Pourquoi ces propositions déçoivent-elles, alors que le président de la Commission Jean-Claude Juncker se félicitait de pouvoir devenir le premier système réglementaire dans le monde à définir ces critères scientifiques sur le plan législatif ?

«D’un point de vue strictement scientifique, la définition est la bonne.» affirme René Habert, professeur à l’université Paris-Diderot et spécialiste de toxicologie de la reproduction mais, comme nous l’a expliqué L., pour pouvoir réguler efficacement les perturbateurs endocriniens, il est nécessaire d’adopter une classification à plusieurs niveaux. Pour reprendre la métaphore de René Habert, «C’est un peu comme si on se trouvait dans un système routier avec seulement des feux verts ou rouges mais pas oranges.». Cela signifie que cette définition est trop étroite. De plus, en remplaçant le terme « exposition » par le terme « risques », des chercheurs comme Rémy Slama ont peur de tomber dans une problématique de gestion de risques où il faudrait mener toute une étude d’évaluation des risques avant de pouvoir interdire des produits.
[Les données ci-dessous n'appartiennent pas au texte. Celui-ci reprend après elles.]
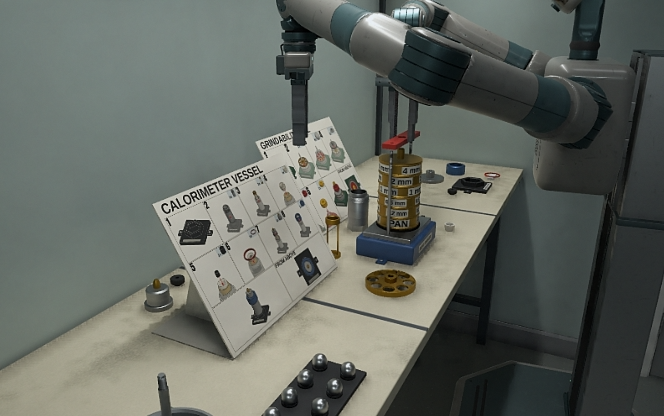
Enfin, elle ne prend en compte que les produits ayant un impact avéré sur l’Homme. Or, comme nous l’a expliqué un chercheur de l’Inserm, d’une part le niveau de preuve demandé (pour être sûr d’avoir un impact avéré) est beaucoup trop élevé et, d’autre part, un certain nombre de produits sont d’abord identifiés comme toxiques sur les animaux bien avant d’avoir un effet avéré sur les Hommes.

 

Quelles sont les raisons de ces retards multiples ?
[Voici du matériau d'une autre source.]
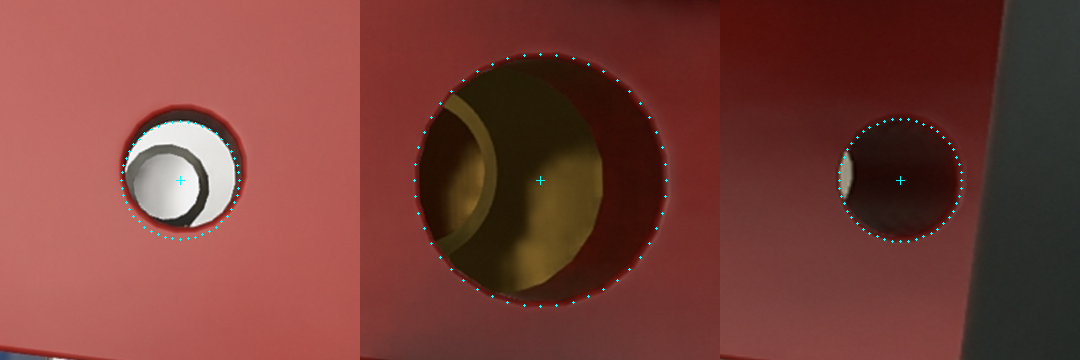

S., journaliste indépendante, évoque le rôle des industriels qui utilisent des moyens de pression pour retarder le plus possible les législations. Quant à un chercheur de l’Inserm que nous avons interviewé, il dénonce le fait que la Commission européenne cherche des excuses en prétextant des problèmes scientifiques : pour lui, la communauté scientifique est d’accord sur la définition et attend une définition aussi simple que celle adoptée par l’OMS pour les substances cancérigènes. En effet, il existe un consensus entre tous les scientifiques indépendants depuis 2002 et ce consensus a même été réaffirmé lors d’une réunion à Berlin les 12 et 13 avril derniers. Cependant, pour des raisons politiques et économiques, ce chercheur pense que la Commission souhaite garder les choses floues. Enfin, une division au sein même de la Commission retarde la possibilité de trouver un accord : le département Sanco (Santé/Consommation) est, d’après S., en faveur d’une absence de réglementation tandis que le département Environnement essaye à tout prix de réguler les perturbateurs endocriniens.

 

Quelles en sont les conséquences et pourquoi est-ce si important pour certains de trouver une définition ?
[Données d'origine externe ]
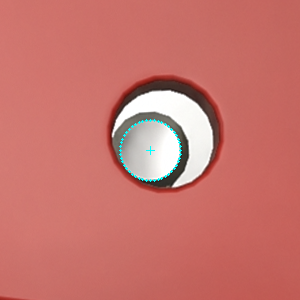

Pour L., c’est véritablement problématique car sans définition, aucune réglementation et donc aucune régulation ne sont possibles. D’après B., tout le travail des comités d’expertise pour établir une liste précise des perturbateurs endocriniens s’en trouve d’autant plus compliqué. Par ailleurs, comme le démontre le Journal of Clinical Endocrinology & Metabolism, repousser une définition représente un coût économique d’au moins 100 à 200 milliards d’euros chaque année dans l’Union Européenne. Ce coût correspond à toutes les pathologies dont il existe un lien avéré avec les perturbateurs endocriniens. Pour finir, le coût n’est pas seulement économique, il est aussi « humain » comme le rappelle Génération Cobayes, dont nous avons pu rencontrer un représentant.